We do not recommend using Hide My WP Ghost to hide classes such as woocommerce and elementor (you can scroll down to the end of this article to see why).

However, since many people requested this feature, we’ve made it available starting with Hide My WP Ghost version 5, as part of our ongoing commitment to deliver solutions that best cater to our customers’ needs.

Note! Please read Hide WordPress from Theme Detectors or from Hackers Bots?

Some plugins like WooCommerce and Elementor are exclusively built for WordPress.

When their class names are detected in the site’s source-code by theme detectors, you will receive the information that your website is using WordPress – even if all the WordPress-specific common paths are changed and hidden.

These plugins not only add their names in the source code but they also add scripts in JS and CSS files based on those class names.

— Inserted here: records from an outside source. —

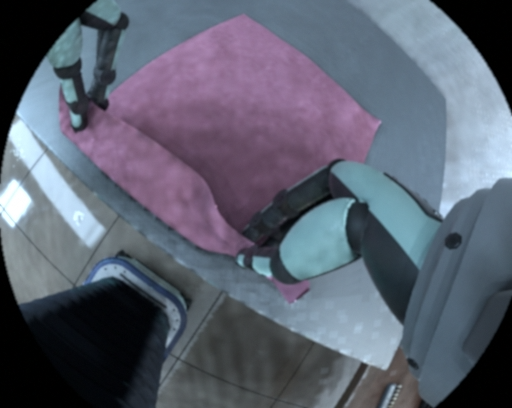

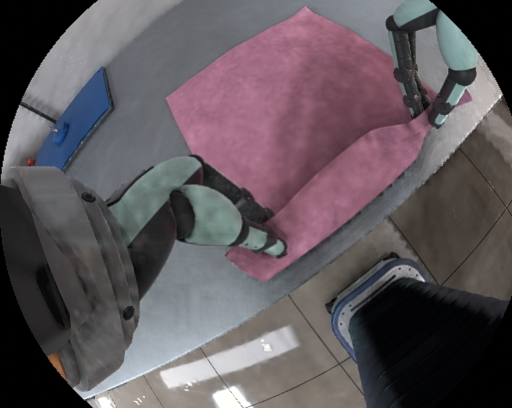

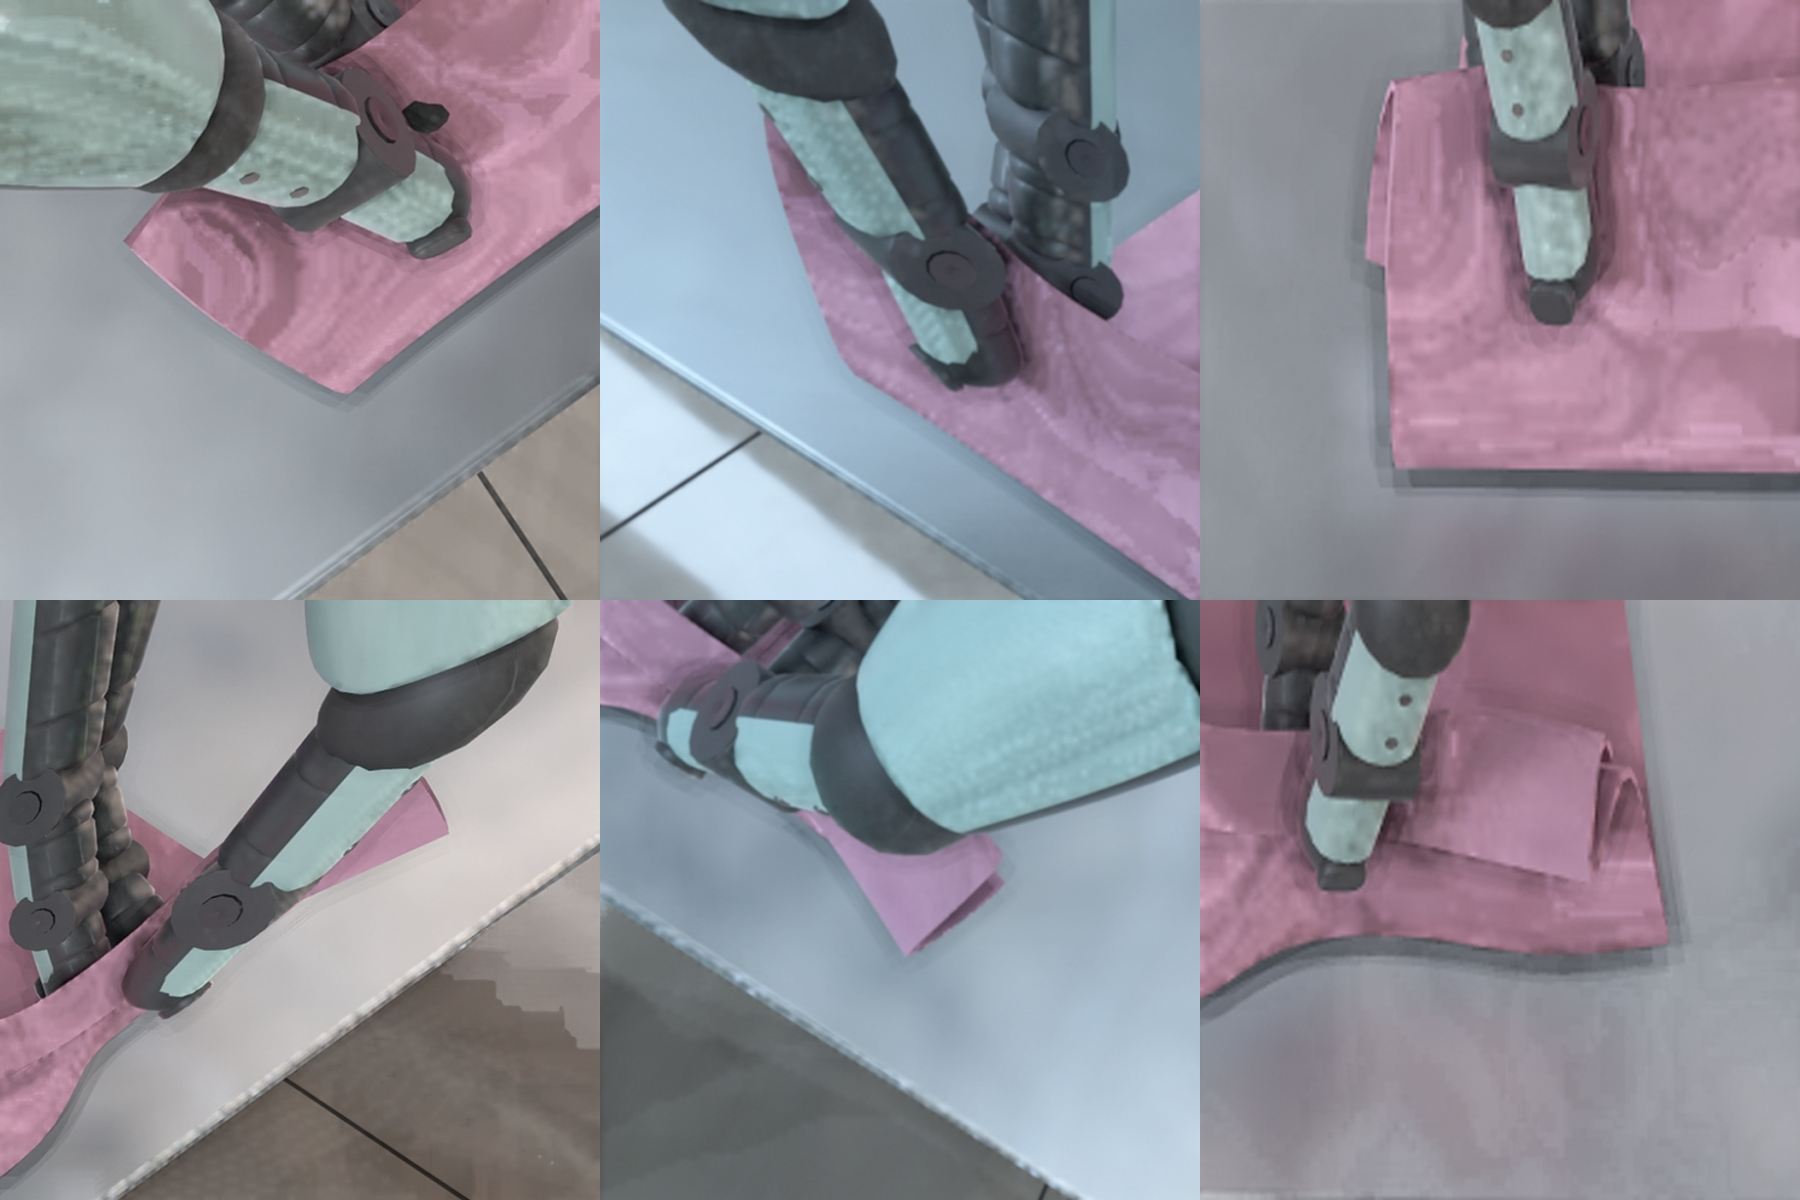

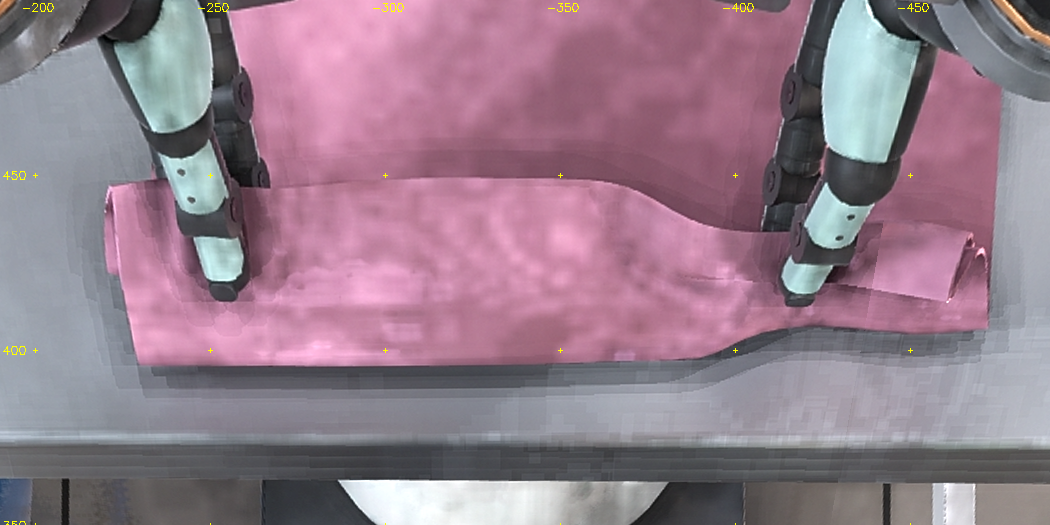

If you want to hide classes like woocommerce and elementor in the text mapping, make sure you follow the steps below to avoid JS and Theme Style errors.


Text Mapping

To activate this option, go to Hide My WP > Mapping > Text Mapping

Add the class names: woocommerce and elementor to then assign them different names such as: ecommerce and landingpage.

As you can see in the example below:

woocommerce becomes ecommerce

elementor becomes landingpage


Text Mapping in CSS and JS files

To activate this option, go to Hide My WP > Mapping > Experimental

NOTE! Enabling this option will create dynamic CSS and JS files, which will significantly slow down a site’s loading time. This is why we recommend that you use a cache plugin to optimize loading speed for your website. In Hide My WP > Plugins, we suggest a few cache plugins for you to choose from.

What can go wrong?

The website’s loading speed is affected – which is NOT good for SEO.

Even if you change the class names and load the CSS and JS dynamically, there are still browser caches, server caches, probably CDN which also caches the files – and it will take some time to refresh all the caches and see the changed classes.

Because of file caching, the class name can appear changed in some files and unchanged in others. This will lead to style and script errors in WordPress.